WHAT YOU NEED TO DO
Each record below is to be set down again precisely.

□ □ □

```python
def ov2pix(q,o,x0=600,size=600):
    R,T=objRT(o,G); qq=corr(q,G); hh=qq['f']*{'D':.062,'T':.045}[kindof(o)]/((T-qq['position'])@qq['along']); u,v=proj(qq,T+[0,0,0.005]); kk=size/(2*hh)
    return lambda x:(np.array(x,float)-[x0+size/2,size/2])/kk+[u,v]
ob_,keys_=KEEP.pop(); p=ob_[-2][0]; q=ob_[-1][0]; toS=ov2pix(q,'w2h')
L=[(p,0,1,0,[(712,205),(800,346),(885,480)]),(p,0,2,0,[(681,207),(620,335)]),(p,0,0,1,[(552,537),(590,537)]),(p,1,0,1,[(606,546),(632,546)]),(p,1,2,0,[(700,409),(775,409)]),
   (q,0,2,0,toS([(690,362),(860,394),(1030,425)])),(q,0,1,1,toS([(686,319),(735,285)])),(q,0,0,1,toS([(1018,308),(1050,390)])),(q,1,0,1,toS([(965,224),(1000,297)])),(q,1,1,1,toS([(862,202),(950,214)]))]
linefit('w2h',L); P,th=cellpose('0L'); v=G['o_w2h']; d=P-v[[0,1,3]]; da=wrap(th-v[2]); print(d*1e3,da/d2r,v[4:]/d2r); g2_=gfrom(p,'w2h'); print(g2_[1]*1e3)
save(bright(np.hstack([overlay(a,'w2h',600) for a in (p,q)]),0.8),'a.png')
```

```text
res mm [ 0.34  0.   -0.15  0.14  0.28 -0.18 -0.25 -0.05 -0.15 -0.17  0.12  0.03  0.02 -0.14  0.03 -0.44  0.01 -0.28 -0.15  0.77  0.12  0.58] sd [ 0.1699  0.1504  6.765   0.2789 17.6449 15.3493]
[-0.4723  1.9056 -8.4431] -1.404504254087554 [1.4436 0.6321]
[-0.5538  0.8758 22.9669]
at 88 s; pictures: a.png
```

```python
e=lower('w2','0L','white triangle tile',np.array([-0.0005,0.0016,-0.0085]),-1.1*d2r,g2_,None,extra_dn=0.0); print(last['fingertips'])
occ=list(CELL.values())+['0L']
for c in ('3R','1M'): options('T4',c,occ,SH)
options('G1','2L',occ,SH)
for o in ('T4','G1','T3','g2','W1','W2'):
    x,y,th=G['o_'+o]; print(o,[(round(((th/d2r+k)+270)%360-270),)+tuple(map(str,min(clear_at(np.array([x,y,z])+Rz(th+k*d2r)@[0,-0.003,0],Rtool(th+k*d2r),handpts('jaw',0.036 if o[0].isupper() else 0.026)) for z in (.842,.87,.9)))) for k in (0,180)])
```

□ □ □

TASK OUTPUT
```python
def ov2pix(q,o,x0=600,size=600):
    R,T=objRT(o,G); qq=corr(q,G); hh=qq['f']*{'D':.062,'T':.045}[kindof(o)]/((T-qq['position'])@qq['along']); u,v=proj(qq,T+[0,0,0.005]); kk=size/(2*hh)
    return lambda x:(np.array(x,float)-[x0+size/2,size/2])/kk+[u,v]
ob_,keys_=KEEP.pop(); p=ob_[-2][0]; q=ob_[-1][0]; toS=ov2pix(q,'w2h')
L=[(p,0,1,0,[(712,205),(800,346),(885,480)]),(p,0,2,0,[(681,207),(620,335)]),(p,0,0,1,[(552,537),(590,537)]),(p,1,0,1,[(606,546),(632,546)]),(p,1,2,0,[(700,409),(775,409)]),
   (q,0,2,0,toS([(690,362),(860,394),(1030,425)])),(q,0,1,1,toS([(686,319),(735,285)])),(q,0,0,1,toS([(1018,308),(1050,390)])),(q,1,0,1,toS([(965,224),(1000,297)])),(q,1,1,1,toS([(862,202),(950,214)]))]
linefit('w2h',L); P,th=cellpose('0L'); v=G['o_w2h']; d=P-v[[0,1,3]]; da=wrap(th-v[2]); print(d*1e3,da/d2r,v[4:]/d2r); g2_=gfrom(p,'w2h'); print(g2_[1]*1e3)
save(bright(np.hstack([overlay(a,'w2h',600) for a in (p,q)]),0.8),'a.png')
```

```text
res mm [ 0.34  0.   -0.15  0.14  0.28 -0.18 -0.25 -0.05 -0.15 -0.17  0.12  0.03  0.02 -0.14  0.03 -0.44  0.01 -0.28 -0.15  0.77  0.12  0.58] sd [ 0.1699  0.1504  6.765   0.2789 17.6449 15.3493]
[-0.4723  1.9056 -8.4431] -1.404504254087554 [1.4436 0.6321]
[-0.5538  0.8758 22.9669]
at 88 s; pictures: a.png
```

```python
e=lower('w2','0L','white triangle tile',np.array([-0.0005,0.0016,-0.0085]),-1.1*d2r,g2_,None,extra_dn=0.0); print(last['fingertips'])
occ=list(CELL.values())+['0L']
for c in ('3R','1M'): options('T4',c,occ,SH)
options('G1','2L',occ,SH)
for o in ('T4','G1','T3','g2','W1','W2'):
    x,y,th=G['o_'+o]; print(o,[(round(((th/d2r+k)+270)%360-270),)+tuple(map(str,min(clear_at(np.array([x,y,z])+Rz(th+k*d2r)@[0,-0.003,0],Rtool(th+k*d2r),handpts('jaw',0.036 if o[0].isupper() else 0.026)) for z in (.842,.87,.9)))) for k in (0,180)])
```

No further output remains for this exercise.